From your question though, it seems that you are new to the concept of SHA digest and Digital Signatures (most signatures are self-signed). If you would like to learn the principles there a lot of websites and YouTube videos that would help. The basics are as follows. There are two functions, one for creation and one to check. The creation function takes the input as the SHA digest of the message and the creator's private key and gives an output as a digital signature. The check function takes input in the form of the message (it's SHA digest), the creators public key, and the digital signature to give out a logical output 'true' or 'false' depending on whether the digital signature is valid or not. Also note that the SHA digest of a fixed message doesn't vary. This is a great way to ensure data integrity and proves that a certificate is legit.
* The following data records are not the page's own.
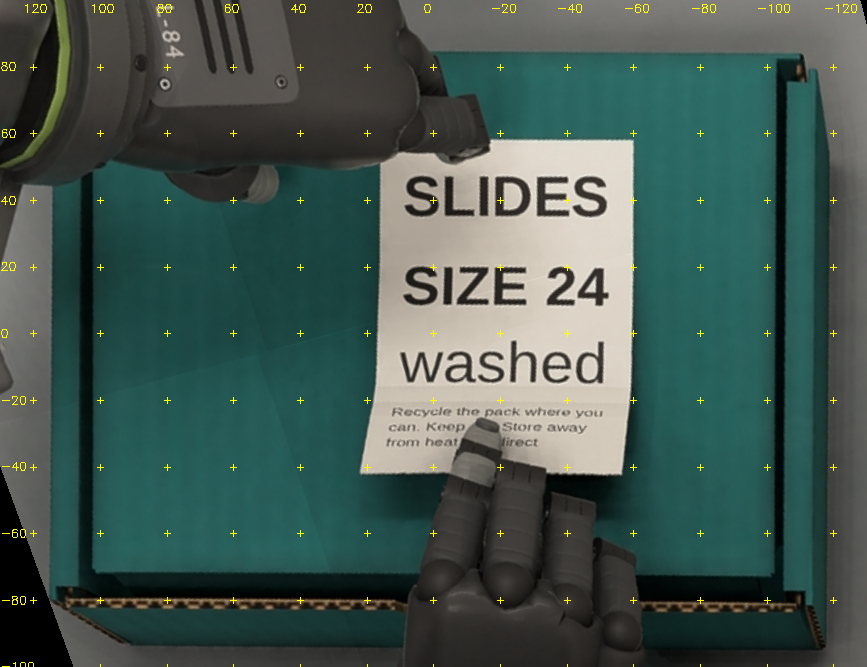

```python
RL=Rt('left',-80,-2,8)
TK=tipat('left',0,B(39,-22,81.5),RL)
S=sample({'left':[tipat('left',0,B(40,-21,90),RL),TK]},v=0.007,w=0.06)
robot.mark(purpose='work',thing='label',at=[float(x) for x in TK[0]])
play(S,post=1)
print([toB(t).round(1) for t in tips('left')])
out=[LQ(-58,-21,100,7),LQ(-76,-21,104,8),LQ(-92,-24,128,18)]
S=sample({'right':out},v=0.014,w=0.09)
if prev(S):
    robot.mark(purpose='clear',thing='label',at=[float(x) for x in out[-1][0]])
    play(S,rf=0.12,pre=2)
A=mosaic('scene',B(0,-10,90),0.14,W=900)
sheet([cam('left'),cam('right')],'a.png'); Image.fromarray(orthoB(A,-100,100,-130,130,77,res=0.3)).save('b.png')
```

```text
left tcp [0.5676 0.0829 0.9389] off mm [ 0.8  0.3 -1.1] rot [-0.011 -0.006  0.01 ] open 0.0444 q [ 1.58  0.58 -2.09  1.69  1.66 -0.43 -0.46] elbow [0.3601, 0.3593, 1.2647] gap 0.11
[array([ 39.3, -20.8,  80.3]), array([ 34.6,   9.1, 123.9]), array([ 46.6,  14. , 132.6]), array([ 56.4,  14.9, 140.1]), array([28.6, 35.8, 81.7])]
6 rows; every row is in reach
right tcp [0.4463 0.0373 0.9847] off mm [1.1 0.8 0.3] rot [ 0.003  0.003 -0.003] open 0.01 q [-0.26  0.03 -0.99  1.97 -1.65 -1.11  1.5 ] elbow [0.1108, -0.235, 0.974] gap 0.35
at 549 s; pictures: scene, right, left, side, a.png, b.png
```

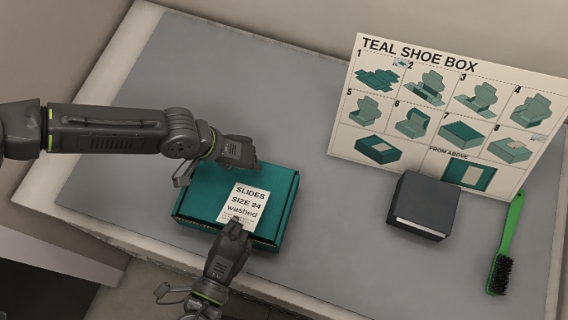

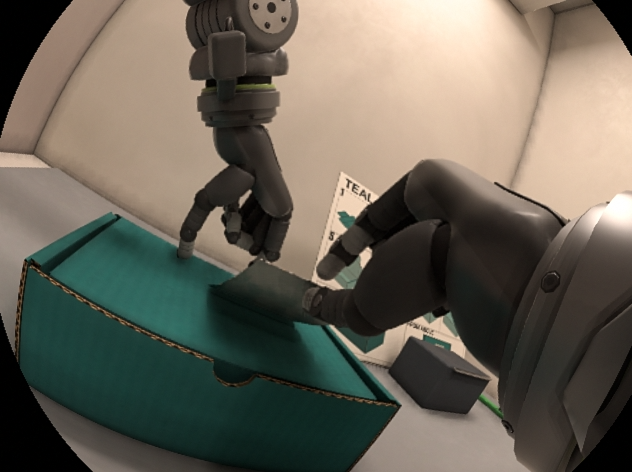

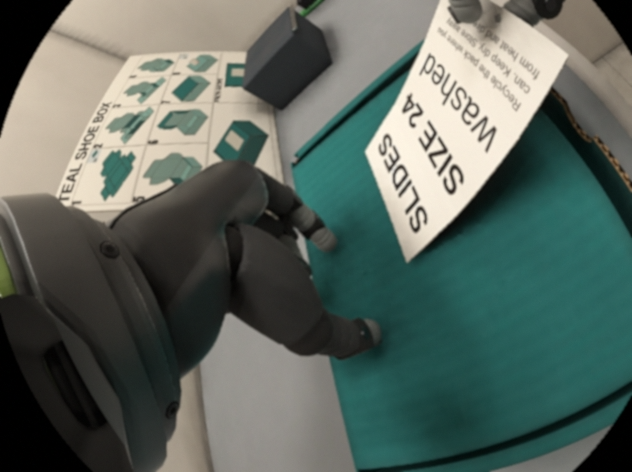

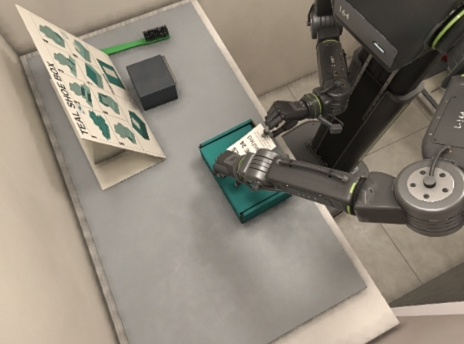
But a simple answer is, if the public key in the certificate matches with the creator's public key you are relatively safe. For example, two public keys having the same SHA1 digest is incredibly rare and tough to find. That can ensure that it is highly unlikely that SHA1 is the weak link, since you can cross-check the SHA1 digest of a key given with one calculated from the public key (They should match). You can also try to self-check the various digests mentioned in your question to ensure the legitimacy of the certificate. If the digital signature is invalid, your OS or application should pick up on that via in-built functions, if it doesn't apply the function by yourself. So in conclusion, cross-check the digests and the public key. For your initial question, if you trust that Document A was sent by a legit sender, then the public keys of both the certificates should match. If the attacker tries to pretend to be the original sender, it'll show in the digest and signatures.